Осколок выпал из круглой оправы.
Вместо Дыма-Леффлера перед Корнеем стоял Миша Бродский. Глаза однокашника были полны скорби и слез. По щеке сползала противная зеленоватая улитка плевка.
– Ты харкнул в меня, – удивленно сказал Миша. – Зачем, Корь?
– Прости.
Корней зажмурился и ударил. Кулак разнес голову призрака, словно она была отражением в воде. Птенцы прятались за шипами в ячейках, их плач – плач младенцев – сплетался с гулом космоса.
Корней шагнул к башне…
И очутился на площадке, возле скорчившегося ревущего монстра.
Кровь лилась из ран Корнея, сознание металось по волнам грядущей темноты, как хлипкое суденышко. В желудке шипел раскаленный металл.
«Оксана… – отрывисто подумал Корней. – Успеть…»
Химера уменьшилась в размерах и стремительно менялась. Как хамелеон меняет свой цвет, она перетекала из формы в форму, листала обличья. Она была хнычущим ребенком и взрослым мужчиной в костюме шестнадцатого века, рыцарем в серебряных доспехах и лебедем, прекрасной лошадью и скорпионом, рыбой и пучком стрел.

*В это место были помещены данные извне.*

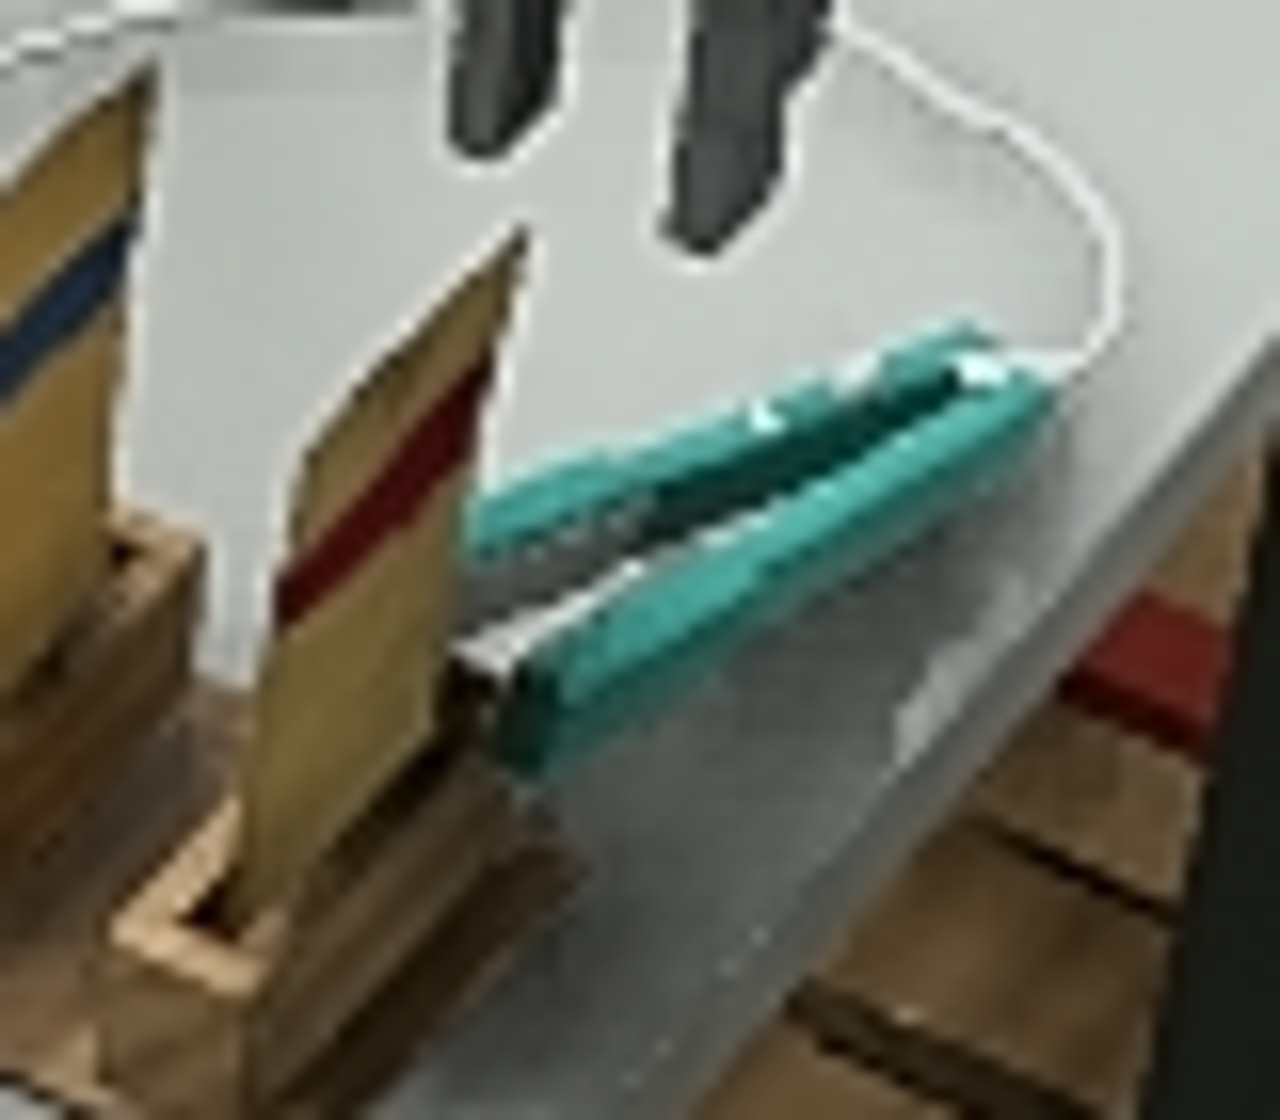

Корней собрал воедино мощь распирающего огня и направил его на корчащуюся многоликую тварь. Все, что было в нем, весь до капли свет вышел наружу.
Лунное Дитя завопило от ужаса. Стена белого пламени обрушилась, испепеляя осклизлую плоть. Чудовищный силуэт – тень вепря – замер на мгновение в воздухе и взорвался брызгами серебра.
Корней упал на площадку, лицом вниз.
Жизнь уходила толчками.
Свет, выполнив миссию, покинул умирающее тело.
Каждую ночь на протяжении двадцати семи лет Корней погружался в темноту без образов и красок.
А в той, непоправимой темноте увидит ли он сны?
Хотя бы один сон?
Корней опустил веки – чтобы проверить.
Сердце остановилось.
7.1
В конце концов у Радека Адамова появился свой корабль. Не такой роскошный, как было обещано, зато маневренный и быстроходный, – незаменимые качества в трудные для флота времена. Боевой крейсер бороздил просторы Атлантического океана, направляясь к побережью Южной Америки. Его палубы были отдраены, флаги подняты, а торпеды готовы отражать любую атаку. Лучшие артиллеристы, опытнейшие моряки служили под командованием Адамова.
Однако тревога поедала капитана. Дурное предчувствие, сладенький запашок гнильцы.
Над крейсером сгущались тучи. Их не разгонял ни томящийся в трюме гарем, состоящий из повернутых на сексе нимфеток; ни командированный из парижского ресторана L‘Arpиge повар.
Адамова настораживала его собственная команда. То, как матросы застывают вдруг и смотрят на капитанский мостик немигающими рыбьими глазами. Облизывают губы в язвах и говорят на неведомых языках.